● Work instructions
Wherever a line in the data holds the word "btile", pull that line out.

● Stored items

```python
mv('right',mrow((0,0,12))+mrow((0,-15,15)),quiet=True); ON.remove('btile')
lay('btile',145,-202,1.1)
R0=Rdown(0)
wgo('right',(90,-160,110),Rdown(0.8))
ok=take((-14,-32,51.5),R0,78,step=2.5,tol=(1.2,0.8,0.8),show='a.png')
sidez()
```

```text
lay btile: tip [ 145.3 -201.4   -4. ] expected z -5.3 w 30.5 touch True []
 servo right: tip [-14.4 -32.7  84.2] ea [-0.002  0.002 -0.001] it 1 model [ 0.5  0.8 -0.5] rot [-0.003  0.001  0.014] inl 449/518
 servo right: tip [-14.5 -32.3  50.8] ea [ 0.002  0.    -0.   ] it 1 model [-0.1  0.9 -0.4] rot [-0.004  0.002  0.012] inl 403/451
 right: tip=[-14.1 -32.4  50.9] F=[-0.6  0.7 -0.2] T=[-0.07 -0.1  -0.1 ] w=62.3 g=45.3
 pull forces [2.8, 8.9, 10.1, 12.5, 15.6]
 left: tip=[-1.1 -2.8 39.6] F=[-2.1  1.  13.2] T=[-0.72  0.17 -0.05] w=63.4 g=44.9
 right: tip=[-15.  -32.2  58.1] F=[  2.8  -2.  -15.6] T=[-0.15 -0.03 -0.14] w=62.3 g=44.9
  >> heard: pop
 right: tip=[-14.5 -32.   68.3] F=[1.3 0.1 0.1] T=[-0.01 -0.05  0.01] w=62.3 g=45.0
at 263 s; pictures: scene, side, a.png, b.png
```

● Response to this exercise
mv('right',mrow((0,0,12))+mrow((0,-15,15)),quiet=True); ON.remove('btile')
lay('btile',145,-202,1.1)
lay btile: tip [ 145.3 -201.4   -4. ] expected z -5.3 w 30.5 touch True []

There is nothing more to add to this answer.